We had a gratifying convergence of things in Theorizing Religion today, made possible by a happy accident. The accident was that T (a journalist friend of my late Uncle Don), who was supposed to be passing through NYC last week, couldn't make it until this week, and we decided to get together for lunch. Theorizing Religion meets right after that, so I invited him to come for a short visit, and he did!
The gratifying convergence had to do with what we did in class last week, and what the assigned topic for today was. All of last week was devoted to students' reports on "Religion in the News," which opened out into a broader discussion of media "religion making." One of the questions we discussed at length was what made a religion story something newsworthy. (Another, less developed, was what made some news agency construct it as a religion story.) Our hypothesis was that "religion" turned up in the news when it intersected with "something else" - ideals of secular education, rights, commerce, politics, etc.
T confirmed this in the most convincing of ways - for he was the editor of the excellent Reuters FaithWorld, set up in 2003 to generate more and better informed news reports on religious subjects. T couldn't commission many articles himself, but he could recommend subjects to the bureau chiefs in various place (he'd been a bureau chief himself in many places). He knew they were reluctant to take on religion for various reasons. The best way to get them to follow up on his suggestions was to convince them something wasn't (or wasn't just) a religion story! Religion may have been newsworthy on its own, but it only found its way into print when it was also something else.
We didn't have time to revisit the question of how religion is distorted by this sort of reporting - I suspect T would have had interesting things to say about this, since he writes both for secular and religious news services - but what we got was plenty. Not just confirmation of our hunches, but a glimpse of the complicated ways in which news is made. In our discussions about the media last week, we asked if what was at play was so very different from what happens in academia. (Later we'll reconnect it with the more personal contexts broached in our "religion matrix" essays.) Now we have a first hand account of the making of religion making in the news to work with!

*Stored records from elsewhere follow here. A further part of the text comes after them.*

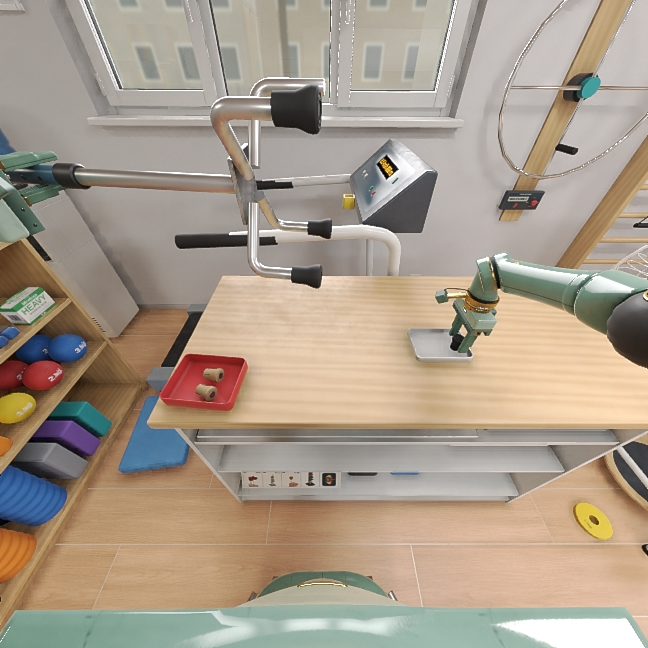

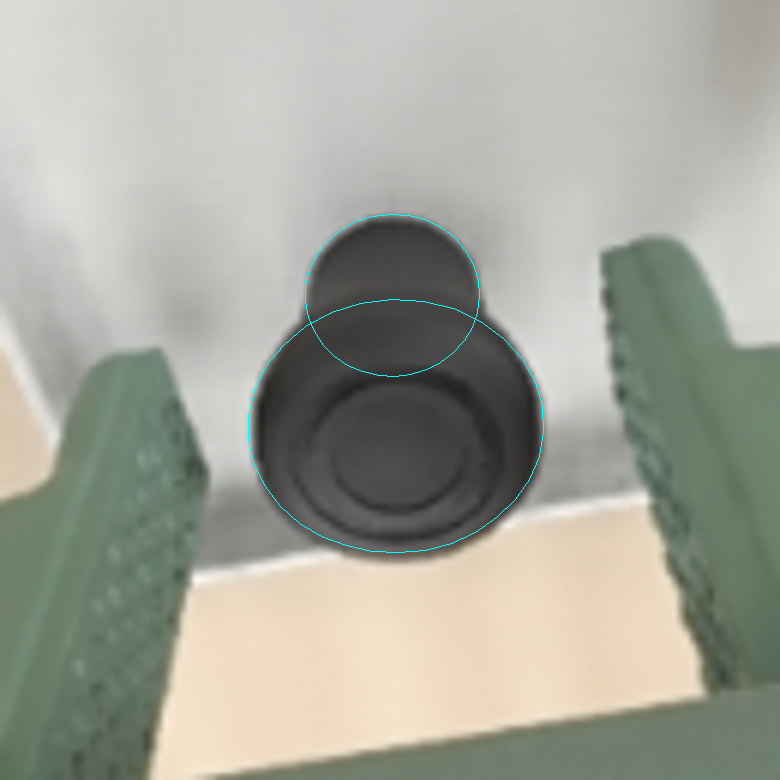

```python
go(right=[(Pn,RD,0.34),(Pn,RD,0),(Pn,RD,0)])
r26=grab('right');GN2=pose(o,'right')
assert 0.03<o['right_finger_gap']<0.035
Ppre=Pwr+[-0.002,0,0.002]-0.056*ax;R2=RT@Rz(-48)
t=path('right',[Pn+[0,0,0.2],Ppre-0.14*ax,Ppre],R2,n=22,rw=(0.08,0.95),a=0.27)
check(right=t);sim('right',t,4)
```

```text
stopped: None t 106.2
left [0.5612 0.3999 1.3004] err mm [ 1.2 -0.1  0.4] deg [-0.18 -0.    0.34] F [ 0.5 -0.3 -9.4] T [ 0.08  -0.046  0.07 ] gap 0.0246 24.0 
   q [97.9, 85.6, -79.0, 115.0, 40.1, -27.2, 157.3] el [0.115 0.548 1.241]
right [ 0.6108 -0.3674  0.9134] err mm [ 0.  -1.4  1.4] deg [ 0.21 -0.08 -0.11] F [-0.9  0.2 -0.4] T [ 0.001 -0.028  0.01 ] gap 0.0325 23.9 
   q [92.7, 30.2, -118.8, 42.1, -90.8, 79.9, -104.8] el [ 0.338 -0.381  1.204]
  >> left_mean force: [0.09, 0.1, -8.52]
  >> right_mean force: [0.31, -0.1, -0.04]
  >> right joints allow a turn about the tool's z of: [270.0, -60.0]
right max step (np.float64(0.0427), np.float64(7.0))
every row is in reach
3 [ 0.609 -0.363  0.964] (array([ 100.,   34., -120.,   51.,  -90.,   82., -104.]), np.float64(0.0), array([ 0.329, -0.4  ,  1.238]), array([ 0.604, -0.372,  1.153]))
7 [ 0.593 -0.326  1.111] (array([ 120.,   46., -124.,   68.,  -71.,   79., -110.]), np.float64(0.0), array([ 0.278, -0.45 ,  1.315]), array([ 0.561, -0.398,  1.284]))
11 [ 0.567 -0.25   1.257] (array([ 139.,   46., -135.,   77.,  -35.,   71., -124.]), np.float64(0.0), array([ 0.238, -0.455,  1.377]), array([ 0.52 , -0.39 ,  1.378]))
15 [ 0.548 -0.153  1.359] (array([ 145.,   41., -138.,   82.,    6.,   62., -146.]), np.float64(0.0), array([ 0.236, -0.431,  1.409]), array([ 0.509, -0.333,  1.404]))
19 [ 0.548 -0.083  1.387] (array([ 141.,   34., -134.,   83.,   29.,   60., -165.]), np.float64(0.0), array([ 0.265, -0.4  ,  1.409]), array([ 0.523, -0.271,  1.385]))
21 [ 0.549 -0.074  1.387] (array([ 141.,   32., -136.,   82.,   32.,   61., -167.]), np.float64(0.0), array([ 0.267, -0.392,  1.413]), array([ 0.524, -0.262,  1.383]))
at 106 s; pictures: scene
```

But another gratifying convergence emerged when we turned to the day's scheduled reading, Friedrich Schleiermacher's "On the Essence of Religion." For the argument here is precisely that religion has been misunderstood by religions's "cultured despisers" because they have confused it with "metaphysics" and "morals" (politics, too). Religion can align with these, Schleiermacher argues, but they are distinct. (In a nutshell, Schleiermacher's "religion" is not thinking or acting but intuition and feeling.) Their interaction can only be understood when their separate "essences" are understood. Religion's essence is best grasped, then, not when it inspires or is coopted by "praxis or speculation" but on its own, in moments and communities of "feeling of the infinite." Could this ever be conveyed in a news story - even if it somehow struck someone as newsworthy?
The gratifying convergence had to do with what we did in class last week, and what the assigned topic for today was. All of last week was devoted to students' reports on "Religion in the News," which opened out into a broader discussion of media "religion making." One of the questions we discussed at length was what made a religion story something newsworthy. (Another, less developed, was what made some news agency construct it as a religion story.) Our hypothesis was that "religion" turned up in the news when it intersected with "something else" - ideals of secular education, rights, commerce, politics, etc.
T confirmed this in the most convincing of ways - for he was the editor of the excellent Reuters FaithWorld, set up in 2003 to generate more and better informed news reports on religious subjects. T couldn't commission many articles himself, but he could recommend subjects to the bureau chiefs in various place (he'd been a bureau chief himself in many places). He knew they were reluctant to take on religion for various reasons. The best way to get them to follow up on his suggestions was to convince them something wasn't (or wasn't just) a religion story! Religion may have been newsworthy on its own, but it only found its way into print when it was also something else.
We didn't have time to revisit the question of how religion is distorted by this sort of reporting - I suspect T would have had interesting things to say about this, since he writes both for secular and religious news services - but what we got was plenty. Not just confirmation of our hunches, but a glimpse of the complicated ways in which news is made. In our discussions about the media last week, we asked if what was at play was so very different from what happens in academia. (Later we'll reconnect it with the more personal contexts broached in our "religion matrix" essays.) Now we have a first hand account of the making of religion making in the news to work with!
But another gratifying convergence emerged when we turned to the day's scheduled reading, Friedrich Schleiermacher's "On the Essence of Religion." For the argument here is precisely that religion has been misunderstood by religions's "cultured despisers" because they have confused it with "metaphysics" and "morals" (politics, too). Religion can align with these, Schleiermacher argues, but they are distinct. (In a nutshell, Schleiermacher's "religion" is not thinking or acting but intuition and feeling.) Their interaction can only be understood when their separate "essences" are understood. Religion's essence is best grasped, then, not when it inspires or is coopted by "praxis or speculation" but on its own, in moments and communities of "feeling of the infinite." Could this ever be conveyed in a news story - even if it somehow struck someone as newsworthy?